South Dakota governor Mike Rounds formed the Homestake Laboratory Conversion Project in 2003, with state funding authorized by the legislature, to enable the conversion of the abandoned gold mine to a deep laboratory. In response to the NSF announcement, the governor released the following statement.

"I am very happy that after an extensive scientific review process, we have again been selected as one of themost desirable locations for a deep underground science and engineering laboratory. This process has been a tremendous team effort that wouldn't have been possible if not for the scientific community having a vision for the future of science, and the Homestake Gold Corporation working with us to put together a land transfer plan, which was the first critical step in designing a deep underground science and engineering lab. This cooperative effort sends two clear messages to the National Science Foundation and the scientific community. First, that the best location in the United States for an underground science lab is available for development, and second, that South Dakota will do what it takes to make the lab a reality." The Need to Go Underground While the Homestake mine may have been emptied of all its precious metals, it represents pure gold in the future for a broad number of scientific investigations which must be carried out underground -- the deeper the better.

For example, a number of questions important to the fields of astrophysics and astronomy cannot be answered unless experiments are shielded from Cosmic rays and other background radiation by thousands of feet of rocks. Prominent among the experiments that require the ultra-low backgrounds realized at great depths are studies of the elusive, ghostlike sub-atomic particles known as neutrinos.

"Homestake will house the full spectrum of today's neutrino laboratories at one site," Lesko said, referring to such current underground facilities as the Sudbury Neutrino Observatory (SNO) in Canada, and the KamLAND (Kamioka Liquid scintillator Anti-Neutrino Detector) facility in Japan.

In recent years, experiments at SNO and KamLAND and other underground neutrino laboratories have confirmed that what was once thought to be a massless particle, does indeed have a small amount of mass. Like all great discoveries, this finding has raised new questions.

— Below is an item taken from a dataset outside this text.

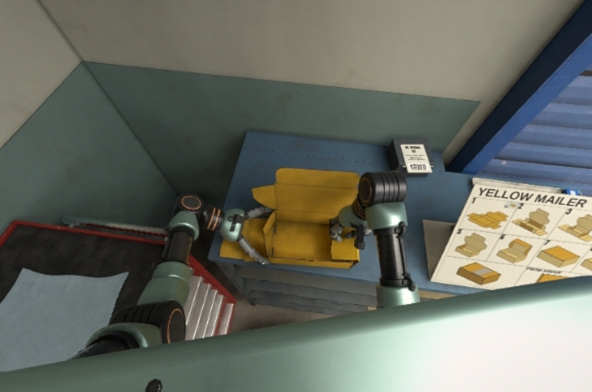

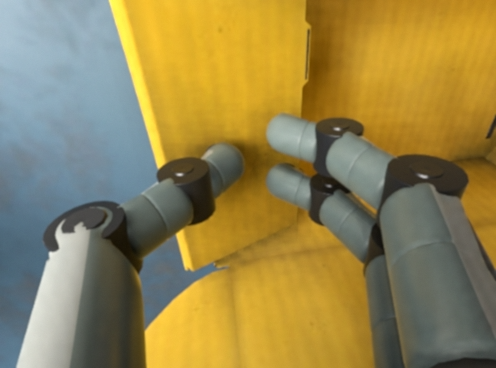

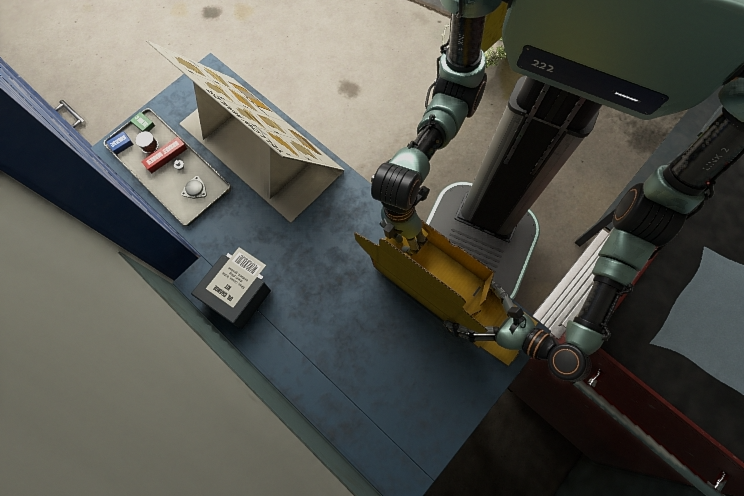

A next generation of neutrino experiments at the much greater depths of the Homestake site should help provide answers.

"For example, detection of neutrinoless double beta decay, which can be done at Homestake, is the only way to determine whether neutrinos are their own anti-particle," Lesko said.

Other astrophysical research planned under the Homestake Underground Laboratory proposal include studies of gravity, and studies of dark matter, the mysterious form of matter that is invisible to our current means of detection, but whose ubiquitous presence throughout the universe has been indirectly confirmed.

Said Lesko, "Homestake could also host very large multipurpose physics detectors for detecting proton decay, one of the longest-lived unanswered questions in non-accelerator physics."

In studies closer to home, scientists will get a closer than ever look at the earth's crust and new opportunities for monitoring the movement of groundwater. They will also be able to examine the unique biochemistry of organisms that thrive under heat and pressure conditions which would be deadly to surface dwellers. Carbon sequestration efforts the idea of safely burying global warming gases like carbon dioxide underground should also receive a significant boost.

"Science will be the primary host," Lesko said. "Science will set the priorities and the facility will be developed to promote research, safety and the integrity of data."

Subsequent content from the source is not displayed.